Um das estratégias utilizadas na construção de uma base eleitoral (não apenas dos evangélicos) é justamente a simplificação e a redução de temas complexos a frases de efeito e jargões carregados emocionalmente, não raro marcados pela chave “amigo-inimigo”. Um candidato evangélico típico bem-sucedido será então aquele que convencer um número suficiente de evangélicos de que devem votar nele por representar não tanto os interesses, mas seus valores e crenças na arena política. Como as crenças e valores adotados pelos “evangélicos” variam muito, é preciso recorrer a termos genéricos, carregados emocionalmente e familiares ao contexto linguístico do grupo fortalecendo a sensação de pertencimento. Termos como “governo dos justos”, “ditadura gay”, “abortistas” ativam esperanças, medos e ódios bastante poderosos que podem virar votos.

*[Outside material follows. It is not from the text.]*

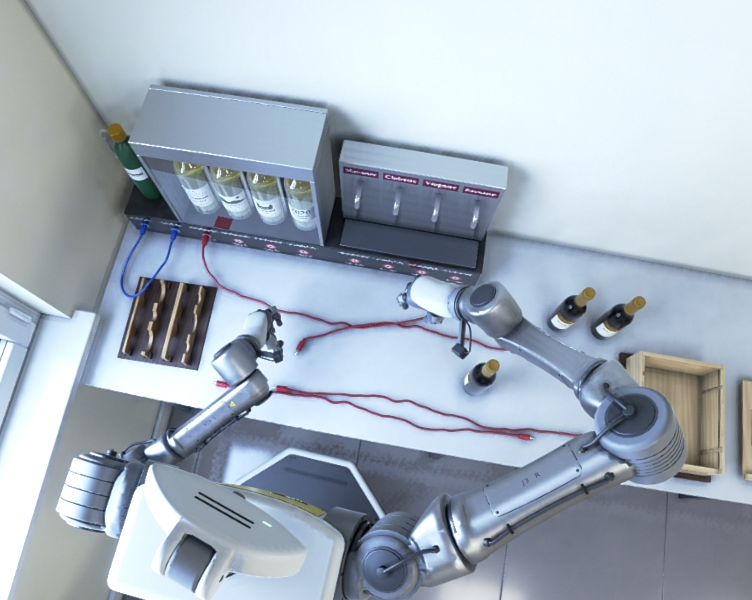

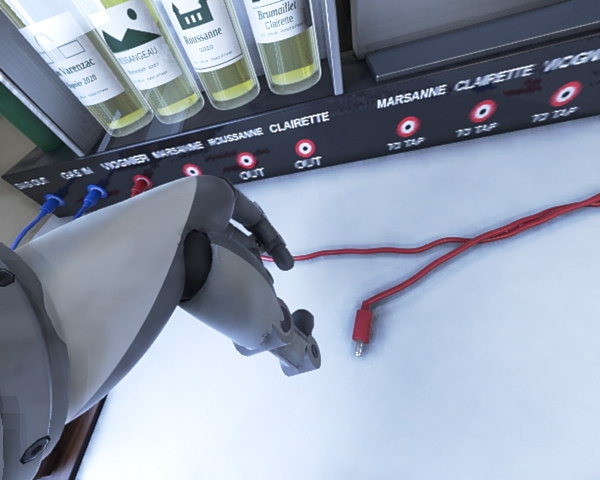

É claro que as estratégias das igrejas e dos políticos para criar o “voto evangélico” não seriam eficazes se todo seu discurso não fizesse sentido para pelo menos parte dos fiéis eleitores. De qualquer forma, se votar como evangélico não é algo dado ou “natural”, precisamos nos debruçar sobre seus efeitos, e não apenas sobre o sistema político. Questões como distorções na representação ou mesmo a defesa de pautas contrárias a direitos de minorias são os exemplos mais conhecidos. Por outro lado, o próprio campo evangélico pode estar sendo “colonizado” pela lógica e pelos interesses dos políticos evangélicos em detrimento de sua dimensão propriamente religiosa.
* Teólogo, historiador e doutor em Ciência Política pela Universidade Federal de Minas Gerais (UFMG), o autor é professor da Universidade Federal de Alfenas (Unifal), em Minas Gerais.